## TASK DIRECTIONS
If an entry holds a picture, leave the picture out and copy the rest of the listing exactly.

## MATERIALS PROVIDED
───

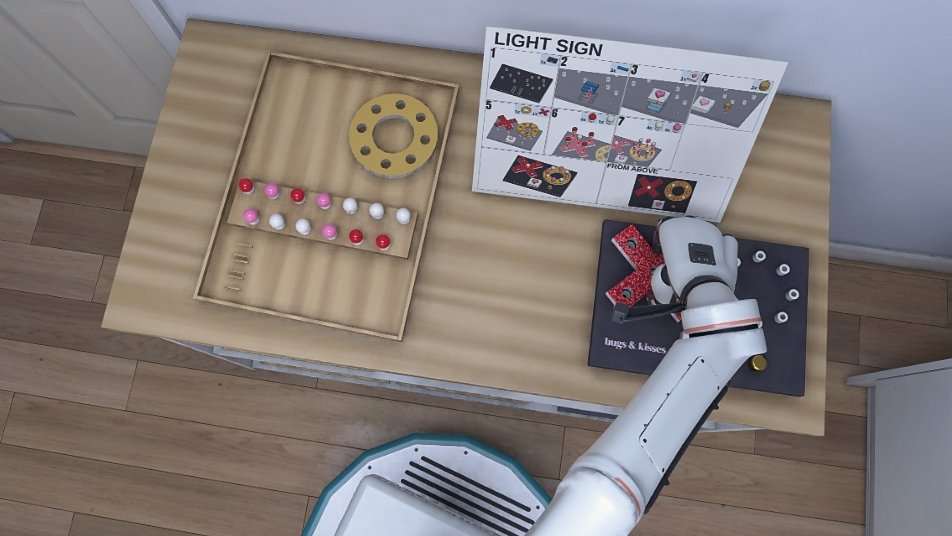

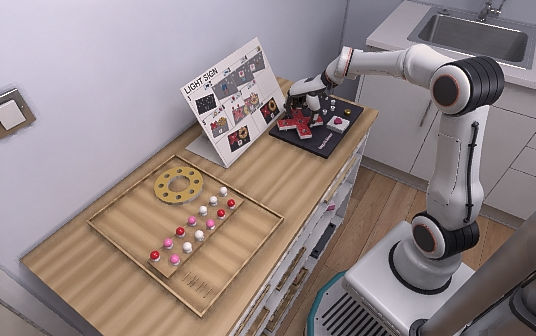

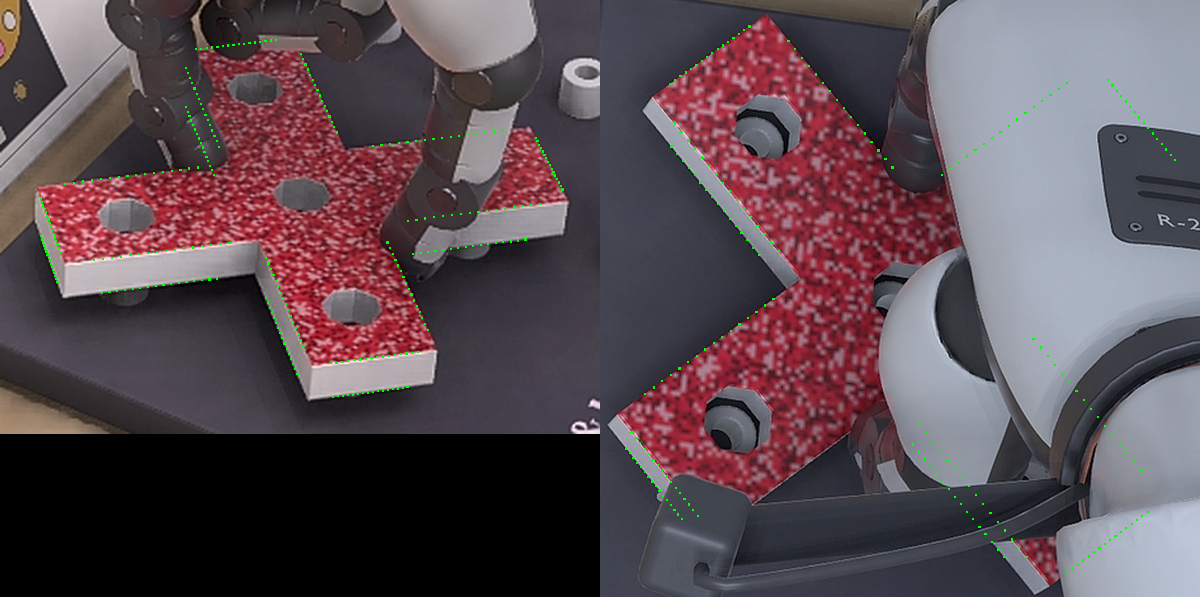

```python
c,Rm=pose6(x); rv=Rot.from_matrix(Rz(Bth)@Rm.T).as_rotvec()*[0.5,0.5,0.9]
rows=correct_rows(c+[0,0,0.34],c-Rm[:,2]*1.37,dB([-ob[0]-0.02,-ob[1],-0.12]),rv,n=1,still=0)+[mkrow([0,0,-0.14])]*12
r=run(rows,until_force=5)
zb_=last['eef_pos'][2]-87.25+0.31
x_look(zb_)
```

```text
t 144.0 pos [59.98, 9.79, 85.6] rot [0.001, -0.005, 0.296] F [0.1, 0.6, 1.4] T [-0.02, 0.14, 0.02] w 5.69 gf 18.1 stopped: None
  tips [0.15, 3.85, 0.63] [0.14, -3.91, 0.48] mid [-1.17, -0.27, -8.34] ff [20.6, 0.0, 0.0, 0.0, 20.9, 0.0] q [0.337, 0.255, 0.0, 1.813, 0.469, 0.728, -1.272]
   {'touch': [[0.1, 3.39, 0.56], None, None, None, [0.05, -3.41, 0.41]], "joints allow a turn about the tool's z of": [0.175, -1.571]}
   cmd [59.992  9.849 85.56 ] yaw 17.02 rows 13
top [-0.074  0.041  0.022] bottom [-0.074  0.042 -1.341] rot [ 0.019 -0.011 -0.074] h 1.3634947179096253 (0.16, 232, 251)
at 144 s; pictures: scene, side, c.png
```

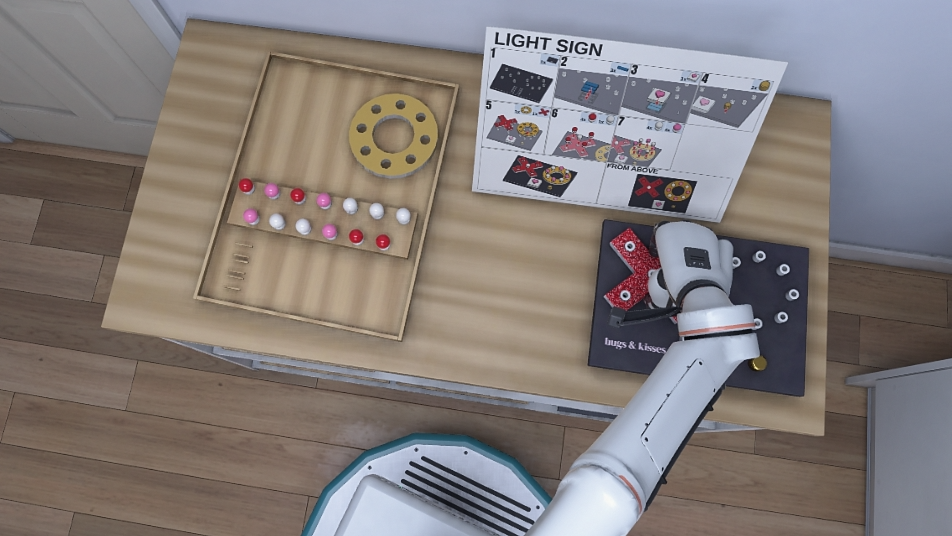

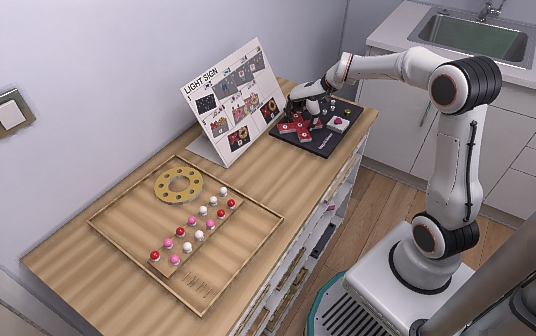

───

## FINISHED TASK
```python
c,Rm=pose6(x); rv=Rot.from_matrix(Rz(Bth)@Rm.T).as_rotvec()*[0.5,0.5,0.9]
rows=correct_rows(c+[0,0,0.34],c-Rm[:,2]*1.37,dB([-ob[0]-0.02,-ob[1],-0.12]),rv,n=1,still=0)+[mkrow([0,0,-0.14])]*12
r=run(rows,until_force=5)
zb_=last['eef_pos'][2]-87.25+0.31
x_look(zb_)
```

```text
t 144.0 pos [59.98, 9.79, 85.6] rot [0.001, -0.005, 0.296] F [0.1, 0.6, 1.4] T [-0.02, 0.14, 0.02] w 5.69 gf 18.1 stopped: None
  tips [0.15, 3.85, 0.63] [0.14, -3.91, 0.48] mid [-1.17, -0.27, -8.34] ff [20.6, 0.0, 0.0, 0.0, 20.9, 0.0] q [0.337, 0.255, 0.0, 1.813, 0.469, 0.728, -1.272]
   {'touch': [[0.1, 3.39, 0.56], None, None, None, [0.05, -3.41, 0.41]], "joints allow a turn about the tool's z of": [0.175, -1.571]}
   cmd [59.992  9.849 85.56 ] yaw 17.02 rows 13
top [-0.074  0.041  0.022] bottom [-0.074  0.042 -1.341] rot [ 0.019 -0.011 -0.074] h 1.3634947179096253 (0.16, 232, 251)
at 144 s; pictures: scene, side, c.png
```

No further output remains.